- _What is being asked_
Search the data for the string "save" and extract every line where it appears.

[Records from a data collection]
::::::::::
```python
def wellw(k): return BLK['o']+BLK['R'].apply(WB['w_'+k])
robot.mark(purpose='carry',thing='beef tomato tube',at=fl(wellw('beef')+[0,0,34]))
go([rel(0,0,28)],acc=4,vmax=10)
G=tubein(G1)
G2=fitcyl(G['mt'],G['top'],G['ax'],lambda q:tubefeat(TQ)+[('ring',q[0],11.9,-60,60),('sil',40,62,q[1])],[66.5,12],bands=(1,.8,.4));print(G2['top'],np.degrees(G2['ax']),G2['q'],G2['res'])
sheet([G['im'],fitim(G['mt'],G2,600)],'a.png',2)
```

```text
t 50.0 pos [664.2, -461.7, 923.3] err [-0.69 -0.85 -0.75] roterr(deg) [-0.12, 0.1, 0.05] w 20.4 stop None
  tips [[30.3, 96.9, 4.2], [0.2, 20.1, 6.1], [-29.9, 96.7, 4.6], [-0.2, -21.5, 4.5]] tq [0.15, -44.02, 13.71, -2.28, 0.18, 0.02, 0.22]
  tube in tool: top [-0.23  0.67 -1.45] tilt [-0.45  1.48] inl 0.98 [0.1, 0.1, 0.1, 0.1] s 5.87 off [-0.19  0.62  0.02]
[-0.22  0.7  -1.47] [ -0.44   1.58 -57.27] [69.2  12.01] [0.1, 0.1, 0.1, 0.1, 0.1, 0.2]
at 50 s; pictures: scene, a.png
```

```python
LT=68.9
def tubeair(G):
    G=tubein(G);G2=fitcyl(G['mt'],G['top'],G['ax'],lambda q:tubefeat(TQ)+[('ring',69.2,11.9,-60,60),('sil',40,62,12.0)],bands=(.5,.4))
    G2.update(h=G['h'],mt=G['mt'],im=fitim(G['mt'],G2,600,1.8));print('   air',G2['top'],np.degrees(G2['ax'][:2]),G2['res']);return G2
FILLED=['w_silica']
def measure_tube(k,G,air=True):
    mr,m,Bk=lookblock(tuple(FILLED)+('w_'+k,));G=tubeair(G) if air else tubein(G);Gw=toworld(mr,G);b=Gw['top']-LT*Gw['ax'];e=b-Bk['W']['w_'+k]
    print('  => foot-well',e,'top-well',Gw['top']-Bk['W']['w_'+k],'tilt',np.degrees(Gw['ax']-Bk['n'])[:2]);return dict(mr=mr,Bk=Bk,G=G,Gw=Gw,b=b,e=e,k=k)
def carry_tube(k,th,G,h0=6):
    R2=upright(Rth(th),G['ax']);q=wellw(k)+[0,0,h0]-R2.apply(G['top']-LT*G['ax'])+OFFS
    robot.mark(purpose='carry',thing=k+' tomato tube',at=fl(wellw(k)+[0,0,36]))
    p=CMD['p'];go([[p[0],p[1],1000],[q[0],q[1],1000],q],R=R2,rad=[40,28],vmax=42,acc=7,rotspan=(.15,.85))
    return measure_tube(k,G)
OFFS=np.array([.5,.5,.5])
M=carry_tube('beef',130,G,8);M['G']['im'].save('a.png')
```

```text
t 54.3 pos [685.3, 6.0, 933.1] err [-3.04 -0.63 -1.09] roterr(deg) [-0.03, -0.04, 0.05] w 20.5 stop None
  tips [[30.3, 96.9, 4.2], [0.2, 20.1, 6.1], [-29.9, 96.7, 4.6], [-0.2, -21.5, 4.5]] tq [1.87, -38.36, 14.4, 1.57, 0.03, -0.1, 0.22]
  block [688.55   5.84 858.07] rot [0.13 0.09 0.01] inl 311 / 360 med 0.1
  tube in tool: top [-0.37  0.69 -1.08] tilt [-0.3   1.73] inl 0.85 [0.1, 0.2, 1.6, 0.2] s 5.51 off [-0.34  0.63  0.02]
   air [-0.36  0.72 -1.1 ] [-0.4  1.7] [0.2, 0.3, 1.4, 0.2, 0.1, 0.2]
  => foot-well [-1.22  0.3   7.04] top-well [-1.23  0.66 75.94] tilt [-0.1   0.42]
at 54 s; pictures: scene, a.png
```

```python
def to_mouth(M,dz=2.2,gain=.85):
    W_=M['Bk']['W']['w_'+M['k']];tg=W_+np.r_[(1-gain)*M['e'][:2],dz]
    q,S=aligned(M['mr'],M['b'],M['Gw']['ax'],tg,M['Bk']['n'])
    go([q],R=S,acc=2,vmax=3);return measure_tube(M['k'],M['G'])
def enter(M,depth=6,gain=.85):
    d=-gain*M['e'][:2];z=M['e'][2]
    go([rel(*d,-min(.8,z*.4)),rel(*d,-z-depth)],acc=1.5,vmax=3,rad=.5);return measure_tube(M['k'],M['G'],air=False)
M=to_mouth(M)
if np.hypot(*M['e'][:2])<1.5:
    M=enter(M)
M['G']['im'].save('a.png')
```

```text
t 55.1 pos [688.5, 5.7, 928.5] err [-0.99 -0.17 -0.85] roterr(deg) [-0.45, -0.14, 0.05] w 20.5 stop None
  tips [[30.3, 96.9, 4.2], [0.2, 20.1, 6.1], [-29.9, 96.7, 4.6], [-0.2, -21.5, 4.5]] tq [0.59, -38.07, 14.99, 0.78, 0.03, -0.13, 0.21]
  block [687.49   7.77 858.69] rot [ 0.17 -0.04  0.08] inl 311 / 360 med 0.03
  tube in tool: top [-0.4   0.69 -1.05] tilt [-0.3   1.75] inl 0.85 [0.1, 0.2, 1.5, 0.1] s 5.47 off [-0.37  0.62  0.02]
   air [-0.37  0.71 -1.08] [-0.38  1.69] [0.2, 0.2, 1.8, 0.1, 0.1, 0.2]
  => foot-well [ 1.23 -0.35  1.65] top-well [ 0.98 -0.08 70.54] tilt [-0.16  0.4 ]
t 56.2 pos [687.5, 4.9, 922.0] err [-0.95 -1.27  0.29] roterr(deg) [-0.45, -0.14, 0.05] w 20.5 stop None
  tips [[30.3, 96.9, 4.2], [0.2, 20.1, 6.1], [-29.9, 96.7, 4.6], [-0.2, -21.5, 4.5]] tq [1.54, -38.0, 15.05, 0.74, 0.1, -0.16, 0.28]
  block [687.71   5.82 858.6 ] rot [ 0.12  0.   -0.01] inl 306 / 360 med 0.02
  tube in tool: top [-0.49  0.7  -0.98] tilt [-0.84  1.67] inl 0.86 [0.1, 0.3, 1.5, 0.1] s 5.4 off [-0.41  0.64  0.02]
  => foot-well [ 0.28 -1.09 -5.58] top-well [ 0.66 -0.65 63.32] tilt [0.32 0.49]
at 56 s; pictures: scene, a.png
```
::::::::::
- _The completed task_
M=carry_tube('beef',130,G,8);M['G']['im'].save('a.png')
M['G']['im'].save('a.png')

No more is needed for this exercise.